Pretty close! The solution to the quartic is much crazier looking and has the disadvantage that it can't really be worked out by hand (unless one happens to know the quartic formula and I certainly don't). In a nutshell: the first (probably obvious by now) step was to just take the first three terms and solve the resulting quadratic. That's what gives the simple (and perhaps surprisingly good) approximation [imath]\sqrt{3} - 1[/imath]. Then I tried to approximate how tacking on that [imath]\frac{x^4}{4!}[/imath] would shift the answer. So letting [imath]a = \sqrt{3} - 1[/imath], we have

[math]0 = -24 (a + \Delta a) + 24 - 12 (a + \Delta a)^2 + (a + \Delta a)^4 \approx -24 (a + \Delta a) + 24 - 12 (a + \Delta a)^2 + a^4 + 4 a^3 \Delta a + 6 a^2 \Delta a^2[/math].

Solving that quadratic (a bunch of the terms there disappear when you use the fact that a is a root of the original quadratic) for [imath]\Delta a[/imath] gives my insane approximation from before.

And, yes, folks, there are lots of other simpler/rational numbers which approximate the Dottie number better. If you'd like to post your derivation for them, please go ahead.

### Re: x - cos(x) = 0

Posted: **Tue Feb 03, 2009 4:44 pm UTC**

by **t0rajir0u**

Why? With enough digits it's trivial to compute the continued fraction representation of the Dottie number up to some desired accuracy and get good rational approximations. It's not a very useful exercise on a number that isn't known to have any nice algebraic properties.

### Re: x - cos(x) = 0

Posted: **Tue Feb 03, 2009 4:55 pm UTC**

by **bray**

t0rajir0u wrote:Why? With enough digits it's trivial to compute the continued fraction representation of the Dottie number up to some desired accuracy and get good rational approximations. It's not a very useful exercise on a number that isn't known to have any nice algebraic properties.

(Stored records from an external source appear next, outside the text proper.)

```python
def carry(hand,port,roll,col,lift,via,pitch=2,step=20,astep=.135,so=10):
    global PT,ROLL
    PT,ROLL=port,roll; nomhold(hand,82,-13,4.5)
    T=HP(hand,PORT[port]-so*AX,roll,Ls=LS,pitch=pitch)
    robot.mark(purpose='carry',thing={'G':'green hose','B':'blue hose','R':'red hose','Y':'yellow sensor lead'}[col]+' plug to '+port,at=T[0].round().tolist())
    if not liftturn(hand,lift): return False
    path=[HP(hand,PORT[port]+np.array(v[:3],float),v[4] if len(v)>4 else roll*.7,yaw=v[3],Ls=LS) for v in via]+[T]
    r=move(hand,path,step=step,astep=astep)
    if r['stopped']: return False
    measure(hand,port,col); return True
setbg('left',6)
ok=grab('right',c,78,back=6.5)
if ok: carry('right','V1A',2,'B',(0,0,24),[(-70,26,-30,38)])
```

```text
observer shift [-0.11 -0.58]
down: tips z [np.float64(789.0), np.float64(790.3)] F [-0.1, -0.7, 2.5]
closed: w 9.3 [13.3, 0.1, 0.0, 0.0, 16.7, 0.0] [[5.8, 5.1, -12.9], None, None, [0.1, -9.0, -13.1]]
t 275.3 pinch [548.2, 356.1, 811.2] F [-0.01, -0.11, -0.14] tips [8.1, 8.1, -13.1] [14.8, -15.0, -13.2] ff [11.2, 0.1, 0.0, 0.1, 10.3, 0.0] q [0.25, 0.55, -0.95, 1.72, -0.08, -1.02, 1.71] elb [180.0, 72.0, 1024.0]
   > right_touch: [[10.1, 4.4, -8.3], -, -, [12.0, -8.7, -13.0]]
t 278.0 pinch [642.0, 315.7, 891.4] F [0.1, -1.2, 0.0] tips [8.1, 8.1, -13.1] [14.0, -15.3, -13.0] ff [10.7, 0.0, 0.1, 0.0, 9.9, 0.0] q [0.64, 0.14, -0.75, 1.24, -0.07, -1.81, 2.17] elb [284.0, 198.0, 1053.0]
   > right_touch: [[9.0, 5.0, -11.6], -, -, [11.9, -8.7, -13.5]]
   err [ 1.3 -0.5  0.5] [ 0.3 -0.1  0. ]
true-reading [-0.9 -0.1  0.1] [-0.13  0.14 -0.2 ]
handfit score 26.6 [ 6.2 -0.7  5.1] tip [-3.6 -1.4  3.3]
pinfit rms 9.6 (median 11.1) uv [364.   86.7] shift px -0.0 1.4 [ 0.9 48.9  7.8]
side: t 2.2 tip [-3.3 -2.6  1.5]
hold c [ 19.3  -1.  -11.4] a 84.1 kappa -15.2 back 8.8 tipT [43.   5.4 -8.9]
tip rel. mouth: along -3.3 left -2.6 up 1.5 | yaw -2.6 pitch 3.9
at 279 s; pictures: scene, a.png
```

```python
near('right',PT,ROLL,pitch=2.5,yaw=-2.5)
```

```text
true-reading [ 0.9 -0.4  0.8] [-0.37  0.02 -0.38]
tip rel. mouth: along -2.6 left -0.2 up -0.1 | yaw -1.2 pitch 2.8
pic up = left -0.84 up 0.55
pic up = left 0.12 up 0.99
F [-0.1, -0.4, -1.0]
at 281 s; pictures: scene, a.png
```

Because it's there. And, yet again, the point was to get something by hand ab initio. Obviously if you start with a decimal approximation you can do better and, seriously, it's more useful of an exercise to take one rational approximation (the decimal one) and come up with another one? (Using a generic algorithm that has nothing to do with the problem at hand, one might add.) Come on.

### Re: x - cos(x) = 0

Posted: **Tue Feb 03, 2009 7:47 pm UTC**

by **Cosmologicon**

I got [imath](\sqrt{\pi+3}-1)/2[/imath] completely by hand in about 10 lines - no computers used at all. It's good to within 0.004% (though I used a calculator to find that fact). Beat that!

EDIT: Okay here's the derivation.

### Re: x - cos(x) = 0

Posted: **Tue Feb 03, 2009 8:17 pm UTC**

by **Ended**

[math]\pi / 4 - (1 + \sqrt{2}) + \sqrt{5 + 2\sqrt{2} - \pi / \sqrt{2}}[/math]

Good to within 0.001%! Although yours is much tidier, Cosmologicon.

edit: the

Mathworld page gives the approximation [imath]{(\pi/160)}^{1/13}[/imath], good to 0.00003%. Nice.

### Re: x - cos(x) = 0

Posted: **Thu Feb 05, 2009 1:16 am UTC**

by **cspirou**

t0rajir0u wrote:The fact that it's iterative says nothing about whether it has any attractors. There are plenty of examples of iterative mappings with no attractors (in [imath]\mathbb{R}[/imath]), for example [imath]f(x) = x^2 + 1[/imath].

First of all it only intersects at one point and that point is an attractor. Second of all the iterations is literally what is happening when you keep putting it in cosine over and over. That's why I brought it up.